Par là même, transformer Lisbeth salander en Rape Revenger est tout aussi simpliste surtout que Alvarez ne l'assume pas complètement avec une seule scène en ouverture. Rappelons-le, si la production joue le flou artistique il n'en demeure pas moins que le roman adapté est bel et bien une suite à la trilogie originelle et que, par conséquent, cette adaptation se doit de l'assumer bon gré mal gré notamment ne ce qui concerne la famille Salander... Outre le fond dont la noirceur est arasée, la forme est tout aussi maladroite.

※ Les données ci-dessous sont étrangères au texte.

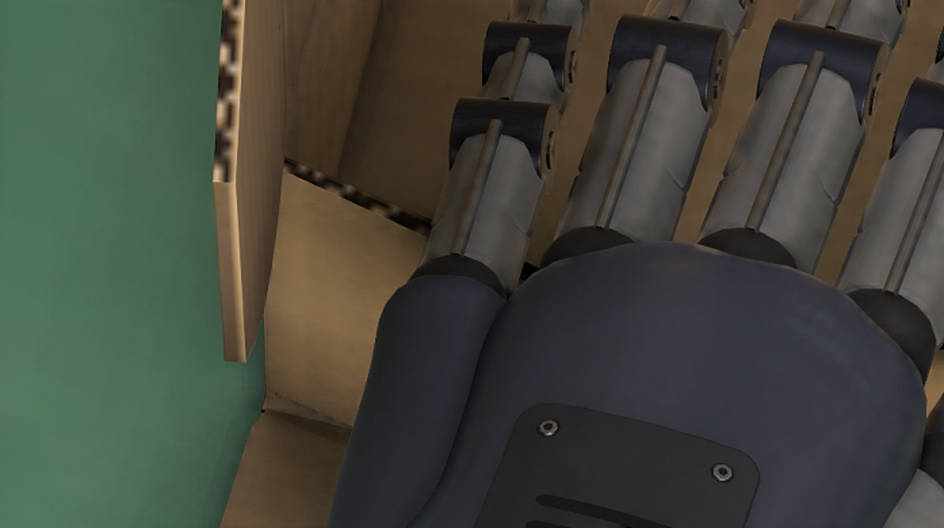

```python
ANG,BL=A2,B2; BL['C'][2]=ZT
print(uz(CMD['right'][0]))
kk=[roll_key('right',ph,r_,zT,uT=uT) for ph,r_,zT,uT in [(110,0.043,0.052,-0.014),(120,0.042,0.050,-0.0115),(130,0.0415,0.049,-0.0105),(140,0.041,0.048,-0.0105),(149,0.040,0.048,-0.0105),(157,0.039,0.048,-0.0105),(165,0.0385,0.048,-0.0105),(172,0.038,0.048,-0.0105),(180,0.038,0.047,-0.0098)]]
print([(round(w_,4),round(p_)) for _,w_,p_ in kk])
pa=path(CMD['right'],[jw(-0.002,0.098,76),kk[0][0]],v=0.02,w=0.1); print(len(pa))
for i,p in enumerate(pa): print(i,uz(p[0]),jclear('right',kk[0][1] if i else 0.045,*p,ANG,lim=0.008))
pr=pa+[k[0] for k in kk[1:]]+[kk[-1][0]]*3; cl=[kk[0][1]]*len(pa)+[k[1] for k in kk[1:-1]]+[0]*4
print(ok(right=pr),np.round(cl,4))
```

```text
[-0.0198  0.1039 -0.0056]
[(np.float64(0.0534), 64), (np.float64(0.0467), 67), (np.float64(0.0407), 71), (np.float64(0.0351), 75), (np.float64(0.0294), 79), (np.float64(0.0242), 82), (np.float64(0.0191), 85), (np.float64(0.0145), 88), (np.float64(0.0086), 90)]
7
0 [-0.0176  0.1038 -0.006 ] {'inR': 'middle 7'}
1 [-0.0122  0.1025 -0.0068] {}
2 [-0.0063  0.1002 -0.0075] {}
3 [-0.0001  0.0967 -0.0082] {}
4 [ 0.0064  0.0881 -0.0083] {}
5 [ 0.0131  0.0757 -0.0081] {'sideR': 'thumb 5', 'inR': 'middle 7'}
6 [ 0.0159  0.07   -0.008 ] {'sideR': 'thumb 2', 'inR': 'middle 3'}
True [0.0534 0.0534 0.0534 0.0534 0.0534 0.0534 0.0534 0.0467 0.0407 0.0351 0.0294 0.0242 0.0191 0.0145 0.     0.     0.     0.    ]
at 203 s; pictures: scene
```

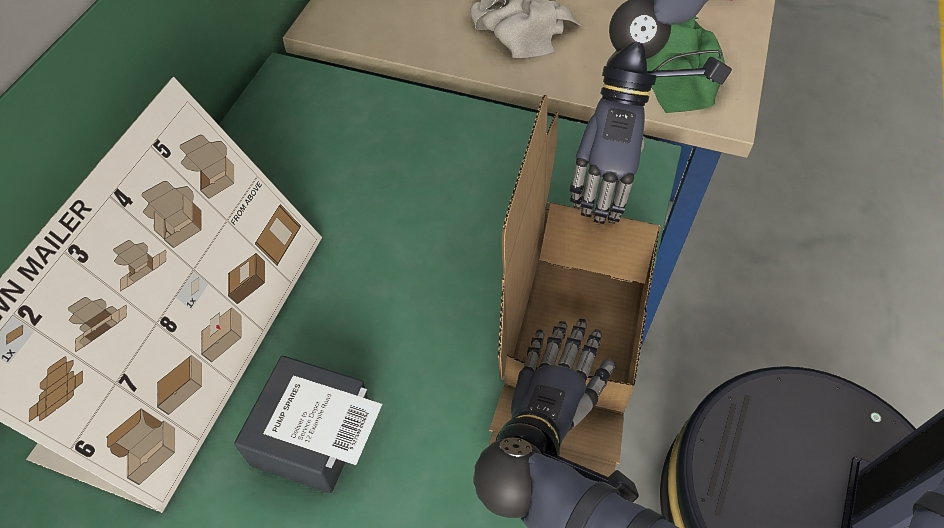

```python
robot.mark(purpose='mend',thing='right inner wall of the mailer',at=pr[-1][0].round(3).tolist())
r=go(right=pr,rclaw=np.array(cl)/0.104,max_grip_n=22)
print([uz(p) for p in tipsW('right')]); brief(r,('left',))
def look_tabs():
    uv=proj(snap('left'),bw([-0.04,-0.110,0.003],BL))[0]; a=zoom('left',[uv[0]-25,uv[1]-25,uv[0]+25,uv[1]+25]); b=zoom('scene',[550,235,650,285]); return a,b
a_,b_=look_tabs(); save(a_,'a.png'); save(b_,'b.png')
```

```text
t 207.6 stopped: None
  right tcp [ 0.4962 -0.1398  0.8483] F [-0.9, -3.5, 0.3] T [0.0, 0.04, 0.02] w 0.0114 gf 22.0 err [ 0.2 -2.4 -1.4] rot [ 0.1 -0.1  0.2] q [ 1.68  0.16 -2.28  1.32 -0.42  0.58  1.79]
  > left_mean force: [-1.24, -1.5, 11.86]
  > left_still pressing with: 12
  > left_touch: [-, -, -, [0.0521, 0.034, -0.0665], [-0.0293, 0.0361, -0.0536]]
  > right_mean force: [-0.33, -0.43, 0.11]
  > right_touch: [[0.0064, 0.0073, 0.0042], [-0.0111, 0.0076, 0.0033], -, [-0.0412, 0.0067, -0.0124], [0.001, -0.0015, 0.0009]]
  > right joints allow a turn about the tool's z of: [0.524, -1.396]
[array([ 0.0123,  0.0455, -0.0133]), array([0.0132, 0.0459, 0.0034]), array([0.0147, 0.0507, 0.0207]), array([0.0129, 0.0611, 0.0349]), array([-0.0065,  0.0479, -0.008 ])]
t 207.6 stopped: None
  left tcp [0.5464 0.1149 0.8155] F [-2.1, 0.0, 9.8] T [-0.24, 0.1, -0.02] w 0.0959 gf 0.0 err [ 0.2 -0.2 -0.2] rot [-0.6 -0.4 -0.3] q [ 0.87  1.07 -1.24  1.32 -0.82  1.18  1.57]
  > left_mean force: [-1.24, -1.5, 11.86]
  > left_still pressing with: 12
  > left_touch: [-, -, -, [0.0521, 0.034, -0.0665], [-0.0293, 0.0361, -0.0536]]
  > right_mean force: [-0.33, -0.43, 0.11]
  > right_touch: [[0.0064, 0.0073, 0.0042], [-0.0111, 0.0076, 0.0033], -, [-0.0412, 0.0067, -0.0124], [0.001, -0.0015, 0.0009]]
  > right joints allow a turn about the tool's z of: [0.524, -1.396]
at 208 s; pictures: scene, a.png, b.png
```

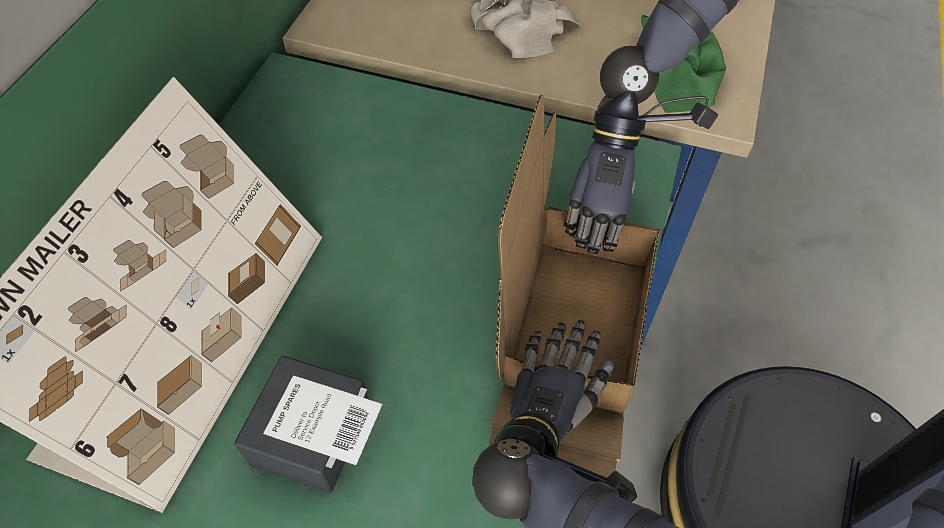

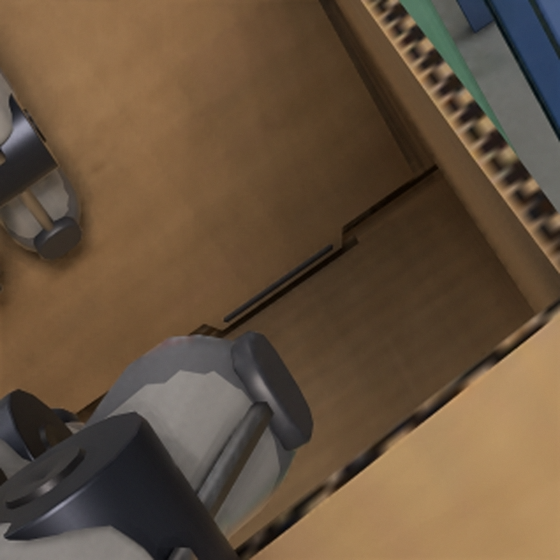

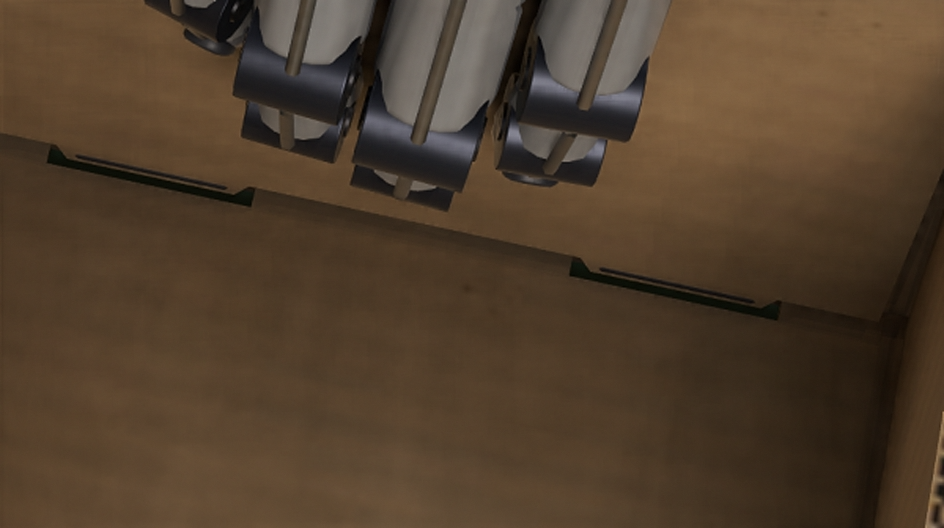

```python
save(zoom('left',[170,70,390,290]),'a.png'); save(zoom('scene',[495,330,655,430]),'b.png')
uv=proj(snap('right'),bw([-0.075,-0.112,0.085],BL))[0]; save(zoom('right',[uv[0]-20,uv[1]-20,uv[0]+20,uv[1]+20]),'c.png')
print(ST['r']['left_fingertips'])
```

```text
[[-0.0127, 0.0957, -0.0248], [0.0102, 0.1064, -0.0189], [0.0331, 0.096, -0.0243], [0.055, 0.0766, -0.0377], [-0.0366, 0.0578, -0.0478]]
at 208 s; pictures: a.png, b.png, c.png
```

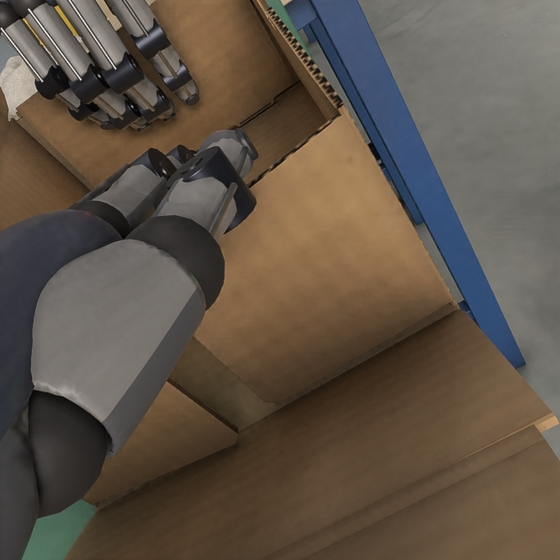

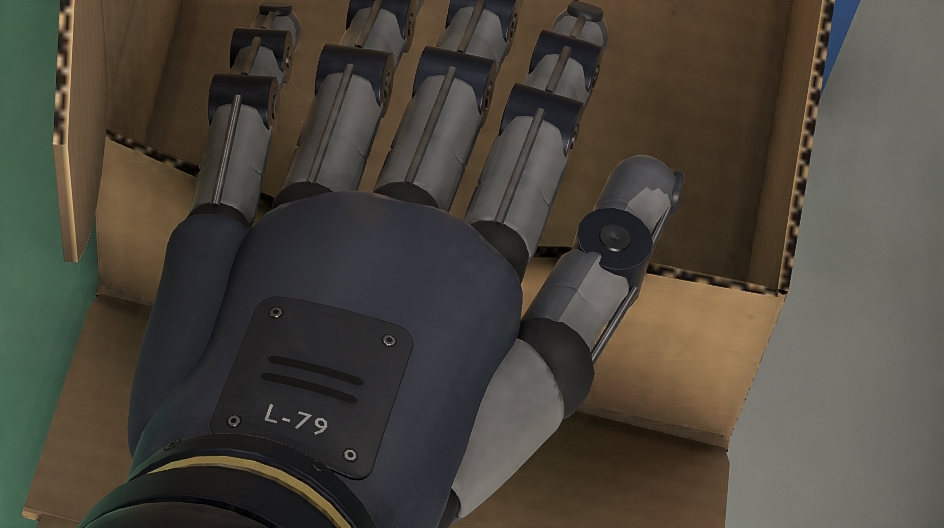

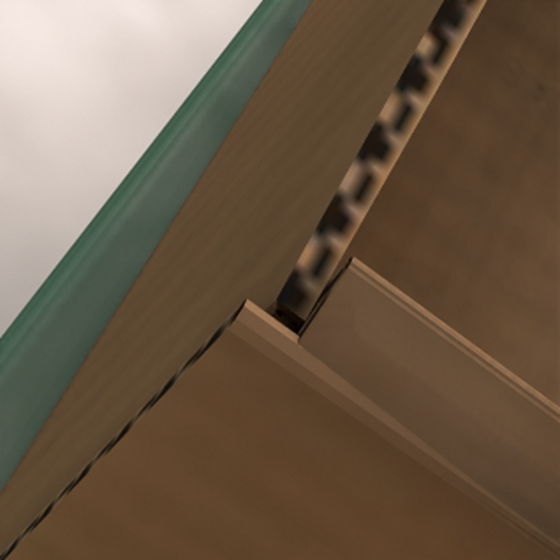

Par exemple toute la partie "attentat" est râtée où comment expliquer qu'après une explosion d'ampleur les secours semblent prendre leur temps tandis qu'ensuite tout le système électrique reste opérationnel et ce, sans qu'aucune limite policière ne soit à priori établie ?! Le vrai soucis est que la production a voulu à la fois une suite et un reboot ce qui est antinomique. Moderniser le fond et à la fois assouplir la forme est juste un manque total de respect vis à vis des romans de Larsson et encore moins vis à vis de la trilogie cinéma qui en a découlé. Résultat, un film d'un académisme ennuyeux et vain.